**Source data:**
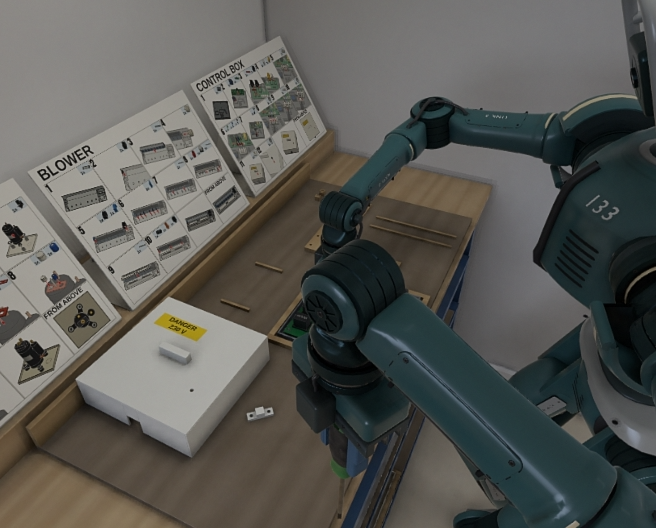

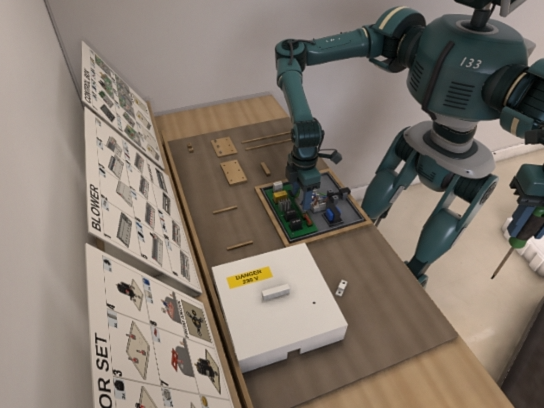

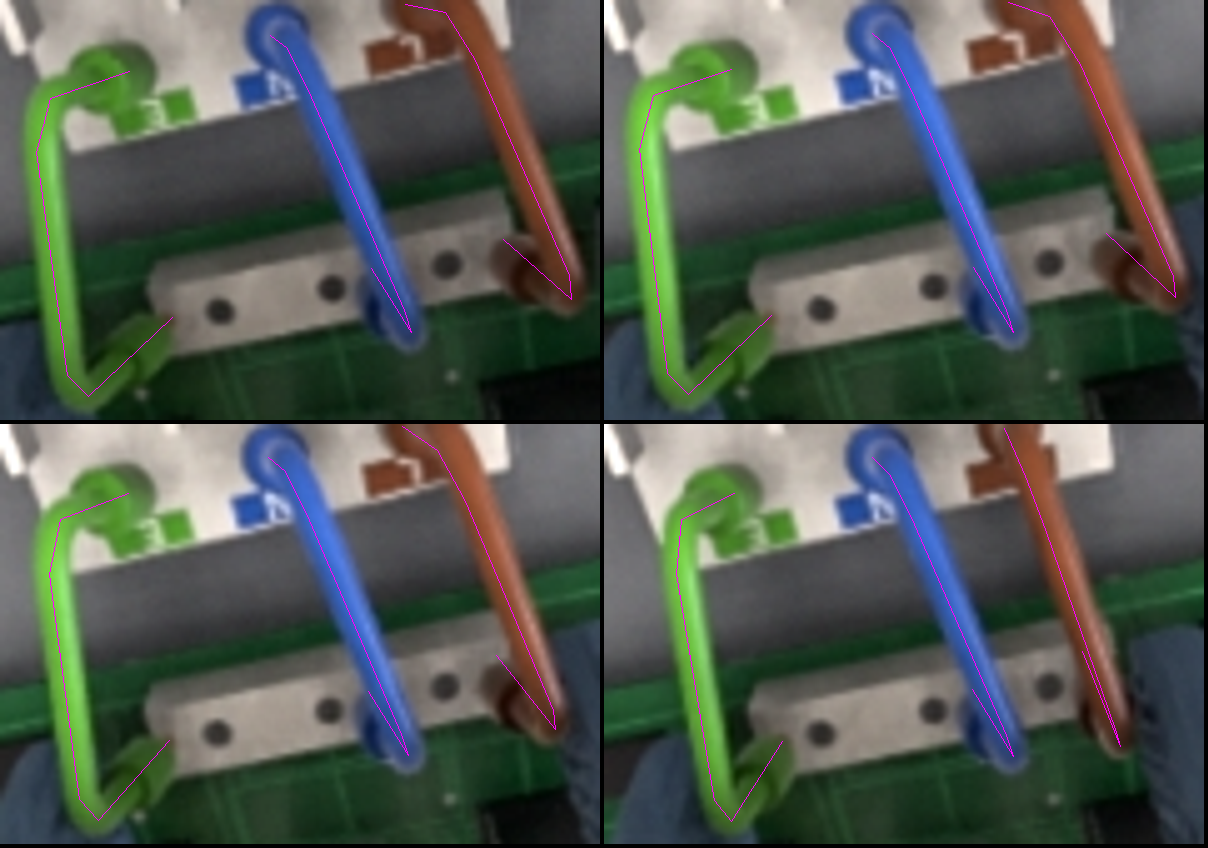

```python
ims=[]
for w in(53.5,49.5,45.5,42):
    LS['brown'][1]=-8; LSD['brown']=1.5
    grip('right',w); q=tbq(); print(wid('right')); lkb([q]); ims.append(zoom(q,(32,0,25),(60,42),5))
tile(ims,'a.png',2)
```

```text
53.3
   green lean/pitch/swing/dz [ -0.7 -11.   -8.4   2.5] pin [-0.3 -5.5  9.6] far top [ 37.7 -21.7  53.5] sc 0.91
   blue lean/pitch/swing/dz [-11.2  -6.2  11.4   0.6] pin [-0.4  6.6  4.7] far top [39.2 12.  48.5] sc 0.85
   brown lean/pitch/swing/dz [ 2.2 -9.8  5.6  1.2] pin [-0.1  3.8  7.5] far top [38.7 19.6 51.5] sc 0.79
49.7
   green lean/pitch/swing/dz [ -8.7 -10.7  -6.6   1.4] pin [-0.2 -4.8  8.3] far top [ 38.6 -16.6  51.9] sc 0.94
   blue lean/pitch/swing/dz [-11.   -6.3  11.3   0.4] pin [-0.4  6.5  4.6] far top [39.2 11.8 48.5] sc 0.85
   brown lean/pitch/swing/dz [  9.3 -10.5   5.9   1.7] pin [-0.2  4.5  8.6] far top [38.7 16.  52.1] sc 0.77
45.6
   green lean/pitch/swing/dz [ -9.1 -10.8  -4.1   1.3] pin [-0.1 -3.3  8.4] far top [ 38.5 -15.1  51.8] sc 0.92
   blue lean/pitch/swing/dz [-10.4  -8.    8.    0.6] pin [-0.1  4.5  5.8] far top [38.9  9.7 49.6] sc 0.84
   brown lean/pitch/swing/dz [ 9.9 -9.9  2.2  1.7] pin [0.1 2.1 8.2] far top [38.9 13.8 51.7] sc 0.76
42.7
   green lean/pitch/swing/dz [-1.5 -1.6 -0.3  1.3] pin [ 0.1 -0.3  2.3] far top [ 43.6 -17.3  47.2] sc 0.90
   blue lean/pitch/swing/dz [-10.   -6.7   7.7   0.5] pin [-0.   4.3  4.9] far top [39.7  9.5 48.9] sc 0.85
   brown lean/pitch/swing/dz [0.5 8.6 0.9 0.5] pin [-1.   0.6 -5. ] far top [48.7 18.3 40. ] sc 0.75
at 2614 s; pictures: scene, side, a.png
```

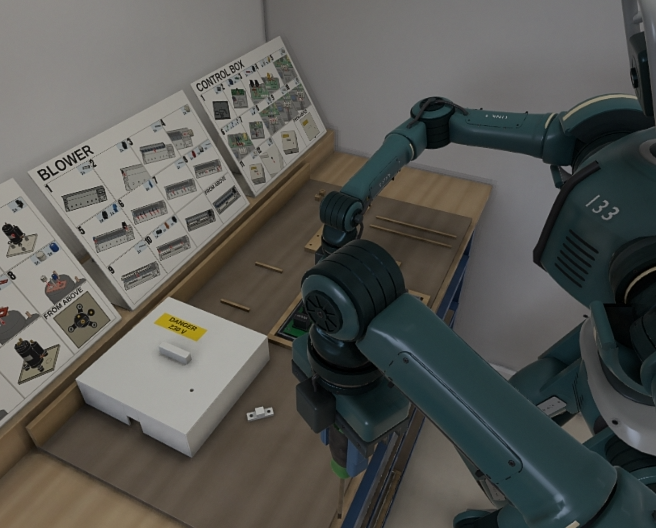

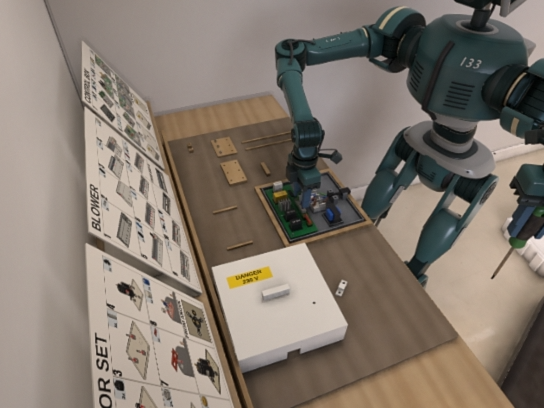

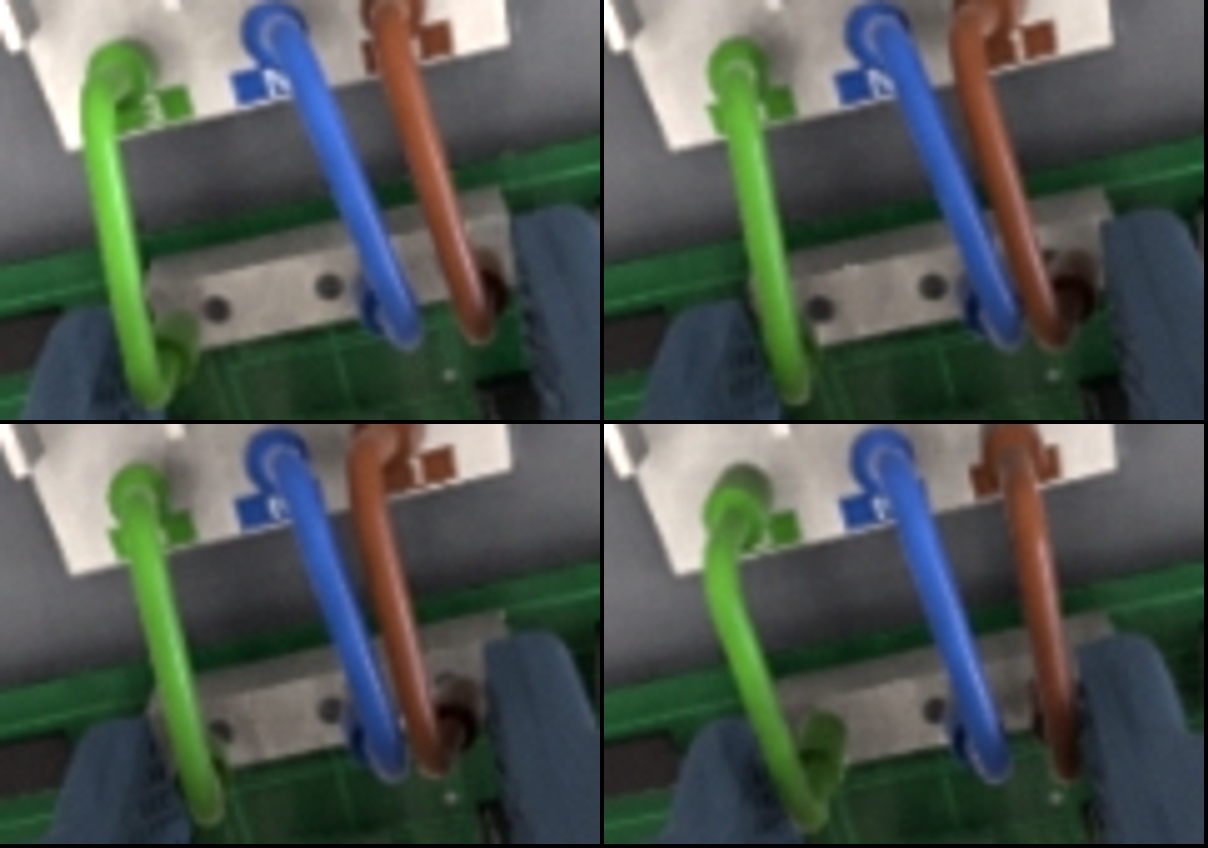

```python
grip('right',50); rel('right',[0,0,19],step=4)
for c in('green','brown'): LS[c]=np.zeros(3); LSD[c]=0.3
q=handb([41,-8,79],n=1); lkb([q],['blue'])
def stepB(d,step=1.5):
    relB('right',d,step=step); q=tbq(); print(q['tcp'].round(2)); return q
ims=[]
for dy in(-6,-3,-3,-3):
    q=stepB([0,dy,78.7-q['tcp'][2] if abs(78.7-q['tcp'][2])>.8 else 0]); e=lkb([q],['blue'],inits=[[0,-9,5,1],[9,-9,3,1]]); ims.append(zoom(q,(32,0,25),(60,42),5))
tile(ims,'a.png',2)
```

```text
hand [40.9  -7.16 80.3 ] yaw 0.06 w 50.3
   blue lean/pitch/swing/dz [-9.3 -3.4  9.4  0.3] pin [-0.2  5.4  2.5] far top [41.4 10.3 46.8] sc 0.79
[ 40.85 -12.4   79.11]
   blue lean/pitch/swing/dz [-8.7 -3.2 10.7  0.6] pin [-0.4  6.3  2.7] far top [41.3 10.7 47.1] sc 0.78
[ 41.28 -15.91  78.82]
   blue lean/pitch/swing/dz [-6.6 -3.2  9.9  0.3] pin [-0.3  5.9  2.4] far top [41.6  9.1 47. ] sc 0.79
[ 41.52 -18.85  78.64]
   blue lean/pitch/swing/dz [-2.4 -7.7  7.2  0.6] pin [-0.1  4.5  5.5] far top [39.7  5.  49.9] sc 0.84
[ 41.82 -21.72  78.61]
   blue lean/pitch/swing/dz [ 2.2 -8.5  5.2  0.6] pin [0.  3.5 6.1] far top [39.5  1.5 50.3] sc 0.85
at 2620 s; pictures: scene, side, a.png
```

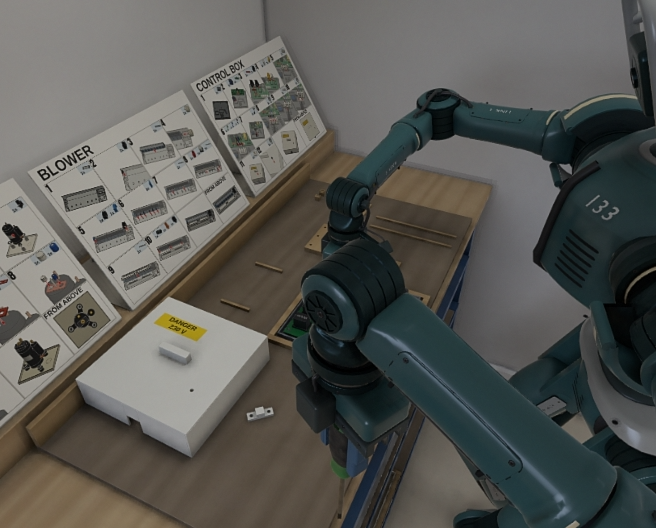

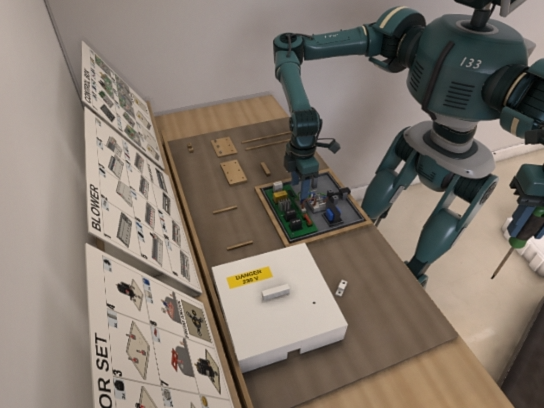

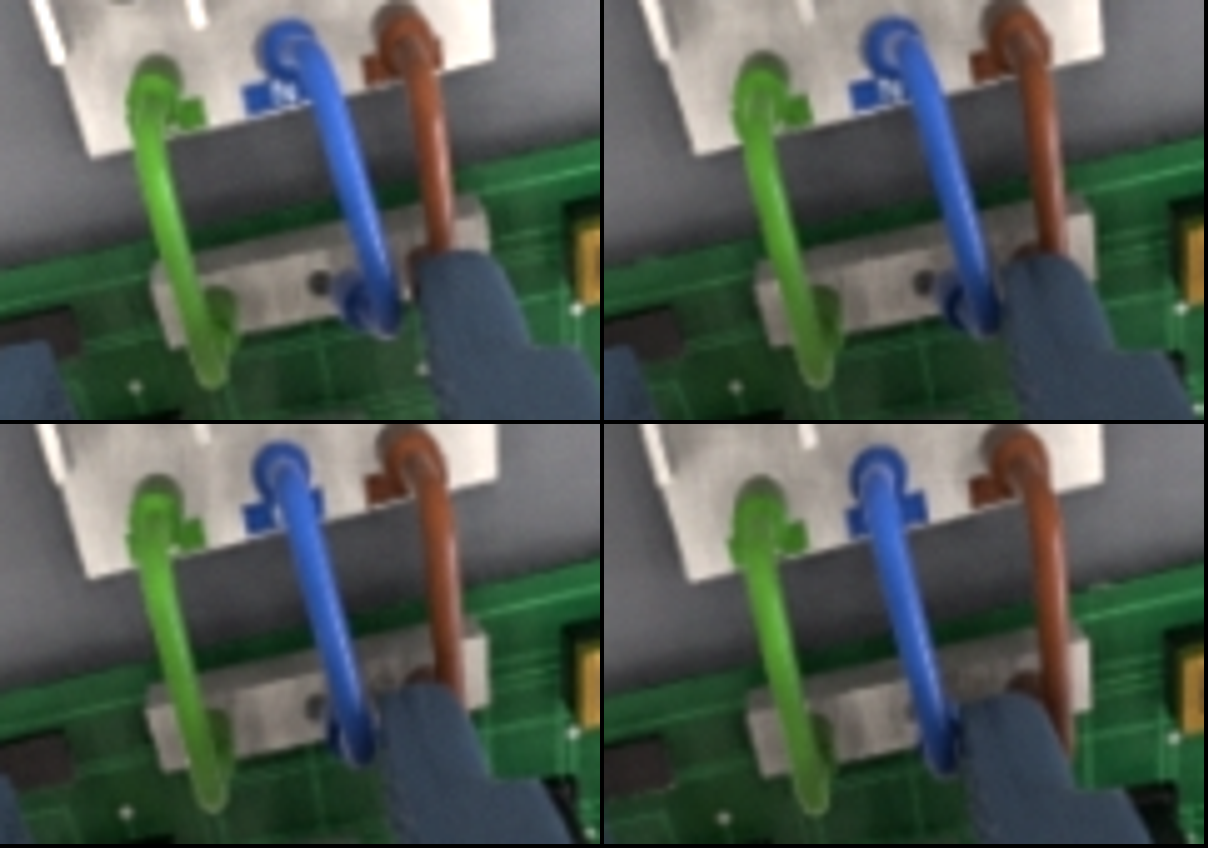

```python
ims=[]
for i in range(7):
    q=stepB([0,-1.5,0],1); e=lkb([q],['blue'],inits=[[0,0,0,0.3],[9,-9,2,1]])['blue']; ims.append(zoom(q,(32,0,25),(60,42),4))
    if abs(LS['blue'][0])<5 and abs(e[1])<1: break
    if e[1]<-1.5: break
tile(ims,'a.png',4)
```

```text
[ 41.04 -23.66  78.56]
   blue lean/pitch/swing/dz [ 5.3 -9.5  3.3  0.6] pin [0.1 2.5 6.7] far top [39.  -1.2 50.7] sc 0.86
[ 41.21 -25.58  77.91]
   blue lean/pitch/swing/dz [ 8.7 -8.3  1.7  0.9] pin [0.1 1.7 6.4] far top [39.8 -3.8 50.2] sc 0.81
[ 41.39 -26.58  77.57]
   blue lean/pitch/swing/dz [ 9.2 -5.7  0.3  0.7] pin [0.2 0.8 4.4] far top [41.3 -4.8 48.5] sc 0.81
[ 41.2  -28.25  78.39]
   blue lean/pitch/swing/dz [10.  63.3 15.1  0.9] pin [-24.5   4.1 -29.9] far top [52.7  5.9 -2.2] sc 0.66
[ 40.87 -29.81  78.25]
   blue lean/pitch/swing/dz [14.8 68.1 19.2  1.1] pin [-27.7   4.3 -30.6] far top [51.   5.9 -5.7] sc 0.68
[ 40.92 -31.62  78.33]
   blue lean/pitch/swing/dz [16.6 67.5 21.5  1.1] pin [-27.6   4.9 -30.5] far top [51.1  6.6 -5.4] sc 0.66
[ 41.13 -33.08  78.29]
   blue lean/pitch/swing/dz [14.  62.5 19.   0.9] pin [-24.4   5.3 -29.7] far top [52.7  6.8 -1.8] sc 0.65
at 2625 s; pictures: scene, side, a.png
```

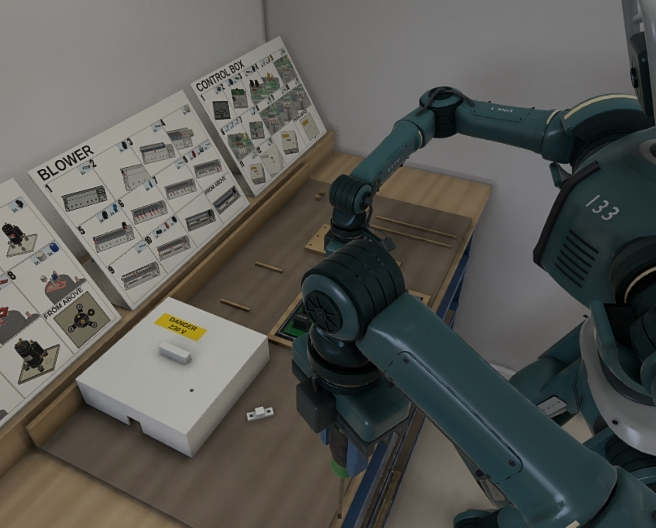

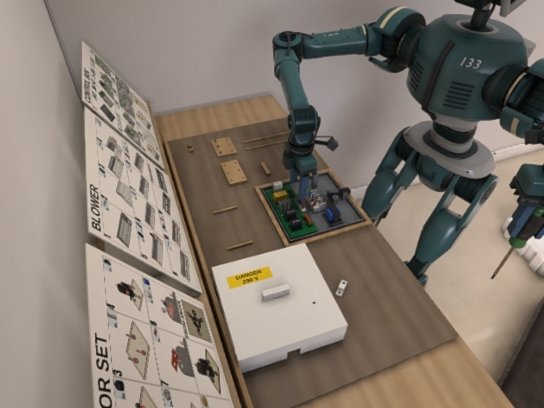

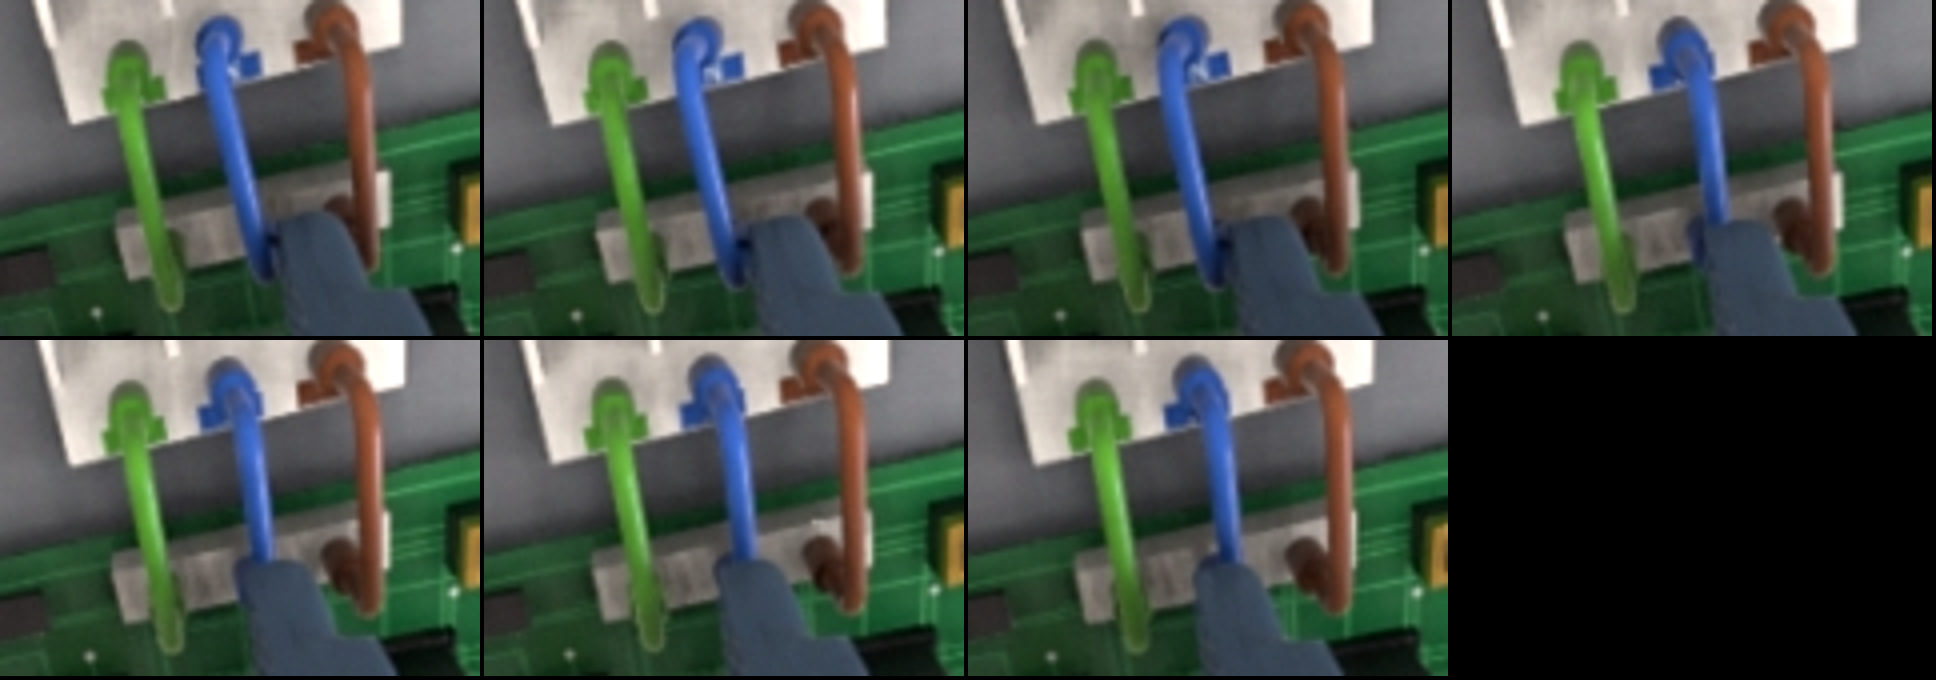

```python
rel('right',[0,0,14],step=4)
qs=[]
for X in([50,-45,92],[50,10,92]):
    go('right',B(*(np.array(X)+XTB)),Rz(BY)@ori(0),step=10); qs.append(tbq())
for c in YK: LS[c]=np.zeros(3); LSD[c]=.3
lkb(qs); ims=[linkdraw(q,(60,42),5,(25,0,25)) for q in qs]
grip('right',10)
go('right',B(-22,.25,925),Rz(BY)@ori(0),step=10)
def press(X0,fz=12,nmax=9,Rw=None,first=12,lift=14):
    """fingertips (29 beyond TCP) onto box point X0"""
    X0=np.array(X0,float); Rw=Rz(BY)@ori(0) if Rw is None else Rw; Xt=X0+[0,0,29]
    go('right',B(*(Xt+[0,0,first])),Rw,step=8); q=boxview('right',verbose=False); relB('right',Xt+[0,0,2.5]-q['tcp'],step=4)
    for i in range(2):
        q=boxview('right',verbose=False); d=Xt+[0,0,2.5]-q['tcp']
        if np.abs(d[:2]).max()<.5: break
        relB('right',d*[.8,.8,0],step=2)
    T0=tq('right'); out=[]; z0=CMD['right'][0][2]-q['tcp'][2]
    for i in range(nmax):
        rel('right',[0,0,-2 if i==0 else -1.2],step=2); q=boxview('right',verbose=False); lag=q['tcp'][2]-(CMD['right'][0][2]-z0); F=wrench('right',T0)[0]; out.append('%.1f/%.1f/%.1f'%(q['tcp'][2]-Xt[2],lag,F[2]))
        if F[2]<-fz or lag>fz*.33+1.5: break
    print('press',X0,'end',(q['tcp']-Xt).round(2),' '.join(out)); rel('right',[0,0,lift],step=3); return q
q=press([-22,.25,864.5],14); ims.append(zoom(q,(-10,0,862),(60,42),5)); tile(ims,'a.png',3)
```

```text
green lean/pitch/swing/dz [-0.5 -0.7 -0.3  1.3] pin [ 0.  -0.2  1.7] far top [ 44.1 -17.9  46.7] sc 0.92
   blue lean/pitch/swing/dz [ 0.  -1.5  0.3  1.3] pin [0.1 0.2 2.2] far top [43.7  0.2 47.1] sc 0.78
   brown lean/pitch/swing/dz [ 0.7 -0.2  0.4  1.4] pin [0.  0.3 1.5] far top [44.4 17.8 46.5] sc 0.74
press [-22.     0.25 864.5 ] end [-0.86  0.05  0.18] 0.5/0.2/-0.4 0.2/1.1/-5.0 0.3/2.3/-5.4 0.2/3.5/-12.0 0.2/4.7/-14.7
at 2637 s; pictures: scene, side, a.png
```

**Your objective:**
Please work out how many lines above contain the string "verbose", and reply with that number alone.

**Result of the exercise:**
3